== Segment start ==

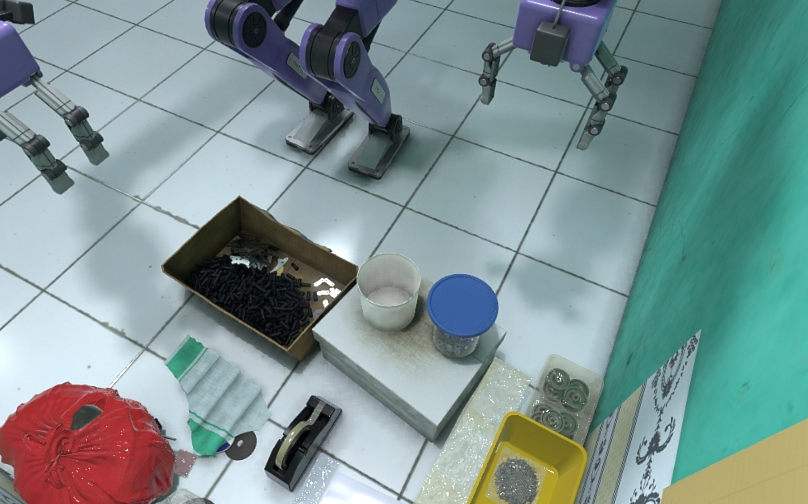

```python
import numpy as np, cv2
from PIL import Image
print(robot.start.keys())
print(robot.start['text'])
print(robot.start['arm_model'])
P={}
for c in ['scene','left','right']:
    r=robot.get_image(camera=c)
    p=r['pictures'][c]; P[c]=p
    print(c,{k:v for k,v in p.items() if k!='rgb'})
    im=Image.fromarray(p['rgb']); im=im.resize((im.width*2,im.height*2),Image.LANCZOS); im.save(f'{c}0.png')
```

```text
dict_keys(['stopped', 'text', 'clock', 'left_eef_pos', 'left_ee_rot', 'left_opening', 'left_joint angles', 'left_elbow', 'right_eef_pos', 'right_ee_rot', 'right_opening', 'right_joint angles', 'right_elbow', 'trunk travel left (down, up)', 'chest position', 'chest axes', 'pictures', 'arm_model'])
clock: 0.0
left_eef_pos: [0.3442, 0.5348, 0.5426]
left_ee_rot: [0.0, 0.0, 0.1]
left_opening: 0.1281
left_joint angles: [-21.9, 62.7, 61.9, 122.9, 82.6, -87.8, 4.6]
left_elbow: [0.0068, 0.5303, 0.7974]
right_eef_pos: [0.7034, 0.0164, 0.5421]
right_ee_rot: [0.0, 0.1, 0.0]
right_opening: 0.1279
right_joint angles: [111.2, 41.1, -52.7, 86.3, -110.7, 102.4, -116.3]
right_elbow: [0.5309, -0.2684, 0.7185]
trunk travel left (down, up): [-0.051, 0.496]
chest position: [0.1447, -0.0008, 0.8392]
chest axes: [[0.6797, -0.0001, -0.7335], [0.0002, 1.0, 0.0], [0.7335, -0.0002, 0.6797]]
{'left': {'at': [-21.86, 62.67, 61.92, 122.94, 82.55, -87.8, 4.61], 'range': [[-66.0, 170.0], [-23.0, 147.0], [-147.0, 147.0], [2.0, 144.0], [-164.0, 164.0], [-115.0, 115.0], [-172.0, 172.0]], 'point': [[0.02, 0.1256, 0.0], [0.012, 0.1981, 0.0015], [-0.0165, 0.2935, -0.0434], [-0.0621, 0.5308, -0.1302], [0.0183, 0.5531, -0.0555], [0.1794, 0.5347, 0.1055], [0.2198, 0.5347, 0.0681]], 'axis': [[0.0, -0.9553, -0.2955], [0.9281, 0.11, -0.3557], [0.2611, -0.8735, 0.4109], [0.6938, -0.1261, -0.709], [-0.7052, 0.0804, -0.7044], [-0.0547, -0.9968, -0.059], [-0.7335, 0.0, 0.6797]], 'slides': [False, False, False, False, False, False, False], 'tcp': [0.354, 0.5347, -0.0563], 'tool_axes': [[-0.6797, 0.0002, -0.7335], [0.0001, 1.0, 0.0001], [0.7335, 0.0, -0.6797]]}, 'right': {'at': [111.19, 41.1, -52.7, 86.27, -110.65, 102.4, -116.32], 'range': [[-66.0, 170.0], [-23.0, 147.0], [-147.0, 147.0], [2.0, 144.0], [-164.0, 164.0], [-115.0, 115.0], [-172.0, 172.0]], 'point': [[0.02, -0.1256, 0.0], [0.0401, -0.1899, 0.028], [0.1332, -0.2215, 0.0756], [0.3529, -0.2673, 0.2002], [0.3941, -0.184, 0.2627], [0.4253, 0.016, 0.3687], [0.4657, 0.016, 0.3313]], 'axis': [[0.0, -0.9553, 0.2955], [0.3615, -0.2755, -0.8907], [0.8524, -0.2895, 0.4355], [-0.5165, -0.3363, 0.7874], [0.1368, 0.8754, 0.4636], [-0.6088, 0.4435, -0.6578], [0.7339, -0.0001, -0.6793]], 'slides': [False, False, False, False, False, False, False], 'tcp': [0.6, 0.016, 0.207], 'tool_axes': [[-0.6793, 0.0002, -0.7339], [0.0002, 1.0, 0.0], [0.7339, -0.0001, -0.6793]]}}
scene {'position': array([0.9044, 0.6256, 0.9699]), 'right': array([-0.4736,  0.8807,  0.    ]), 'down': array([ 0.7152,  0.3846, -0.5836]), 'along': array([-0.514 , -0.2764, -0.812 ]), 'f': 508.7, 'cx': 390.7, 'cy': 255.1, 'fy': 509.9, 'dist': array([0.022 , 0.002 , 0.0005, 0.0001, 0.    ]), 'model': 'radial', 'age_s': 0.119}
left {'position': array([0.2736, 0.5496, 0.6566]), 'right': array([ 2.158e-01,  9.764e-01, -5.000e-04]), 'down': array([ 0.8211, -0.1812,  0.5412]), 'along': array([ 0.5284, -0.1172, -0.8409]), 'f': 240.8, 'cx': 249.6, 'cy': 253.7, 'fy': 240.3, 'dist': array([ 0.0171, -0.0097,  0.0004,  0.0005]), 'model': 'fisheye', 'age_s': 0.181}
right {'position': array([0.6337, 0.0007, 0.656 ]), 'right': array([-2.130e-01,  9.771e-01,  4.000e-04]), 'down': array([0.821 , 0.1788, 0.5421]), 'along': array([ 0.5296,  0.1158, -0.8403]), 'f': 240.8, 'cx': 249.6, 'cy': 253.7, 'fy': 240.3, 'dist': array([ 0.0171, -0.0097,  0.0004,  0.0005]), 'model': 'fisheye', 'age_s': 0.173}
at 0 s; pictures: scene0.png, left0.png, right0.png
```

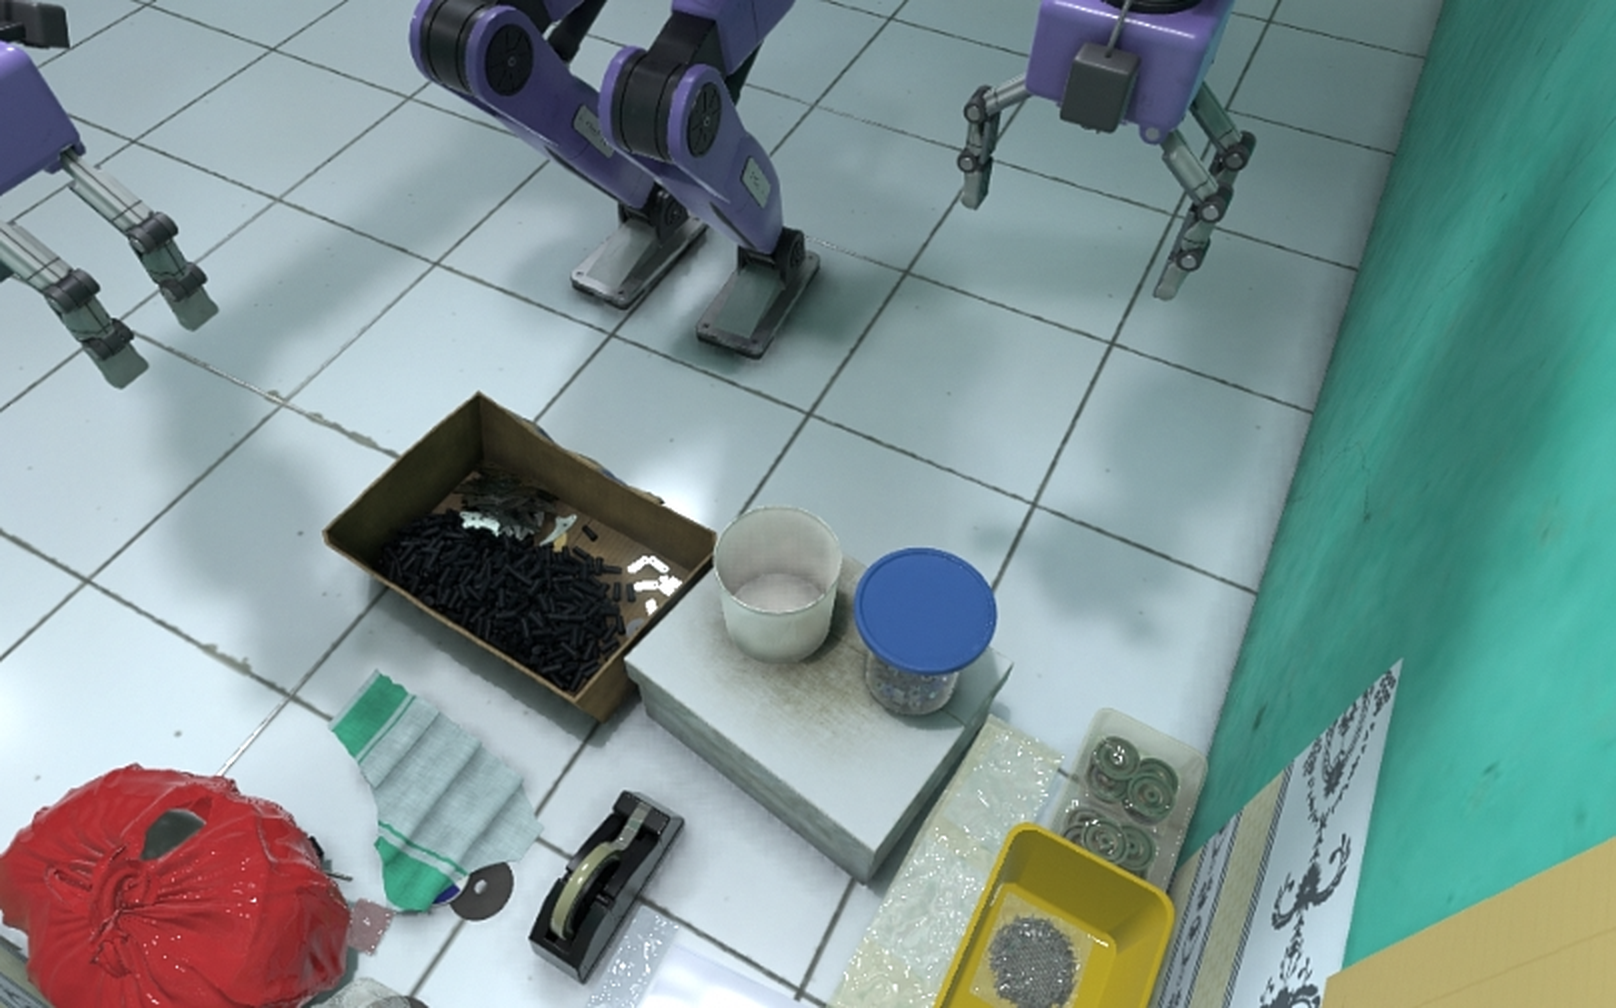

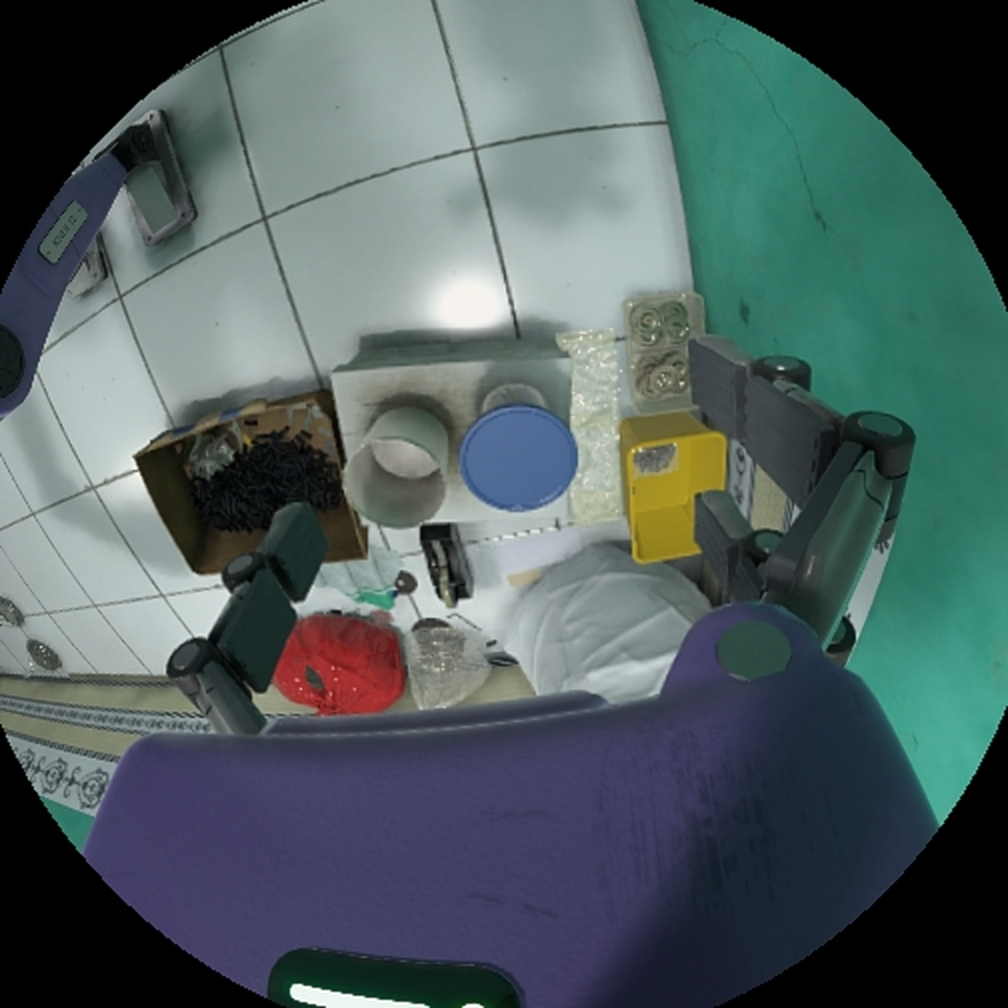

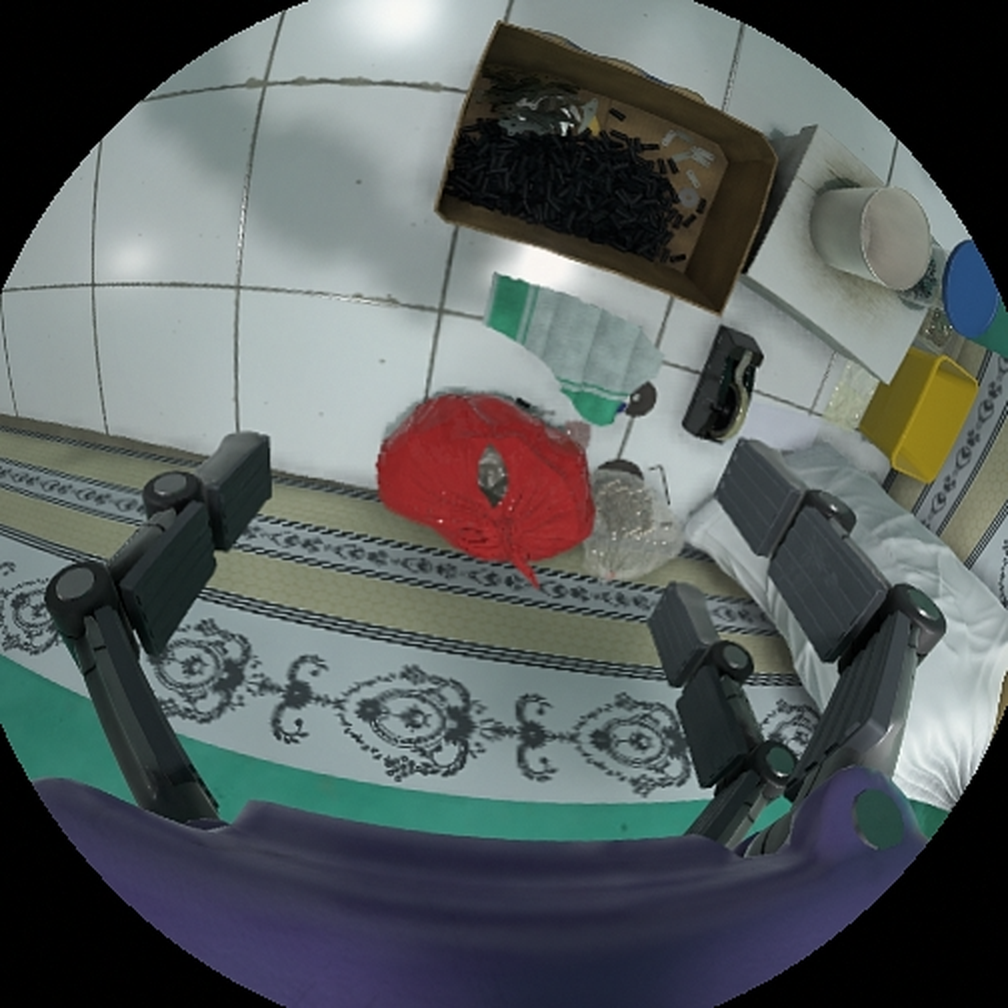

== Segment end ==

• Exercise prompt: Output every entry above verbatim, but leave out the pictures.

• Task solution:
```python
import numpy as np, cv2
from PIL import Image
print(robot.start.keys())
print(robot.start['text'])
print(robot.start['arm_model'])
P={}
for c in ['scene','left','right']:
    r=robot.get_image(camera=c)
    p=r['pictures'][c]; P[c]=p
    print(c,{k:v for k,v in p.items() if k!='rgb'})
    im=Image.fromarray(p['rgb']); im=im.resize((im.width*2,im.height*2),Image.LANCZOS); im.save(f'{c}0.png')
```

```text
dict_keys(['stopped', 'text', 'clock', 'left_eef_pos', 'left_ee_rot', 'left_opening', 'left_joint angles', 'left_elbow', 'right_eef_pos', 'right_ee_rot', 'right_opening', 'right_joint angles', 'right_elbow', 'trunk travel left (down, up)', 'chest position', 'chest axes', 'pictures', 'arm_model'])
clock: 0.0
left_eef_pos: [0.3442, 0.5348, 0.5426]
left_ee_rot: [0.0, 0.0, 0.1]
left_opening: 0.1281
left_joint angles: [-21.9, 62.7, 61.9, 122.9, 82.6, -87.8, 4.6]
left_elbow: [0.0068, 0.5303, 0.7974]
right_eef_pos: [0.7034, 0.0164, 0.5421]
right_ee_rot: [0.0, 0.1, 0.0]
right_opening: 0.1279
right_joint angles: [111.2, 41.1, -52.7, 86.3, -110.7, 102.4, -116.3]
right_elbow: [0.5309, -0.2684, 0.7185]
trunk travel left (down, up): [-0.051, 0.496]
chest position: [0.1447, -0.0008, 0.8392]
chest axes: [[0.6797, -0.0001, -0.7335], [0.0002, 1.0, 0.0], [0.7335, -0.0002, 0.6797]]
{'left': {'at': [-21.86, 62.67, 61.92, 122.94, 82.55, -87.8, 4.61], 'range': [[-66.0, 170.0], [-23.0, 147.0], [-147.0, 147.0], [2.0, 144.0], [-164.0, 164.0], [-115.0, 115.0], [-172.0, 172.0]], 'point': [[0.02, 0.1256, 0.0], [0.012, 0.1981, 0.0015], [-0.0165, 0.2935, -0.0434], [-0.0621, 0.5308, -0.1302], [0.0183, 0.5531, -0.0555], [0.1794, 0.5347, 0.1055], [0.2198, 0.5347, 0.0681]], 'axis': [[0.0, -0.9553, -0.2955], [0.9281, 0.11, -0.3557], [0.2611, -0.8735, 0.4109], [0.6938, -0.1261, -0.709], [-0.7052, 0.0804, -0.7044], [-0.0547, -0.9968, -0.059], [-0.7335, 0.0, 0.6797]], 'slides': [False, False, False, False, False, False, False], 'tcp': [0.354, 0.5347, -0.0563], 'tool_axes': [[-0.6797, 0.0002, -0.7335], [0.0001, 1.0, 0.0001], [0.7335, 0.0, -0.6797]]}, 'right': {'at': [111.19, 41.1, -52.7, 86.27, -110.65, 102.4, -116.32], 'range': [[-66.0, 170.0], [-23.0, 147.0], [-147.0, 147.0], [2.0, 144.0], [-164.0, 164.0], [-115.0, 115.0], [-172.0, 172.0]], 'point': [[0.02, -0.1256, 0.0], [0.0401, -0.1899, 0.028], [0.1332, -0.2215, 0.0756], [0.3529, -0.2673, 0.2002], [0.3941, -0.184, 0.2627], [0.4253, 0.016, 0.3687], [0.4657, 0.016, 0.3313]], 'axis': [[0.0, -0.9553, 0.2955], [0.3615, -0.2755, -0.8907], [0.8524, -0.2895, 0.4355], [-0.5165, -0.3363, 0.7874], [0.1368, 0.8754, 0.4636], [-0.6088, 0.4435, -0.6578], [0.7339, -0.0001, -0.6793]], 'slides': [False, False, False, False, False, False, False], 'tcp': [0.6, 0.016, 0.207], 'tool_axes': [[-0.6793, 0.0002, -0.7339], [0.0002, 1.0, 0.0], [0.7339, -0.0001, -0.6793]]}}
scene {'position': array([0.9044, 0.6256, 0.9699]), 'right': array([-0.4736,  0.8807,  0.    ]), 'down': array([ 0.7152,  0.3846, -0.5836]), 'along': array([-0.514 , -0.2764, -0.812 ]), 'f': 508.7, 'cx': 390.7, 'cy': 255.1, 'fy': 509.9, 'dist': array([0.022 , 0.002 , 0.0005, 0.0001, 0.    ]), 'model': 'radial', 'age_s': 0.119}
left {'position': array([0.2736, 0.5496, 0.6566]), 'right': array([ 2.158e-01,  9.764e-01, -5.000e-04]), 'down': array([ 0.8211, -0.1812,  0.5412]), 'along': array([ 0.5284, -0.1172, -0.8409]), 'f': 240.8, 'cx': 249.6, 'cy': 253.7, 'fy': 240.3, 'dist': array([ 0.0171, -0.0097,  0.0004,  0.0005]), 'model': 'fisheye', 'age_s': 0.181}
right {'position': array([0.6337, 0.0007, 0.656 ]), 'right': array([-2.130e-01,  9.771e-01,  4.000e-04]), 'down': array([0.821 , 0.1788, 0.5421]), 'along': array([ 0.5296,  0.1158, -0.8403]), 'f': 240.8, 'cx': 249.6, 'cy': 253.7, 'fy': 240.3, 'dist': array([ 0.0171, -0.0097,  0.0004,  0.0005]), 'model': 'fisheye', 'age_s': 0.173}
at 0 s; pictures: scene0.png, left0.png, right0.png
```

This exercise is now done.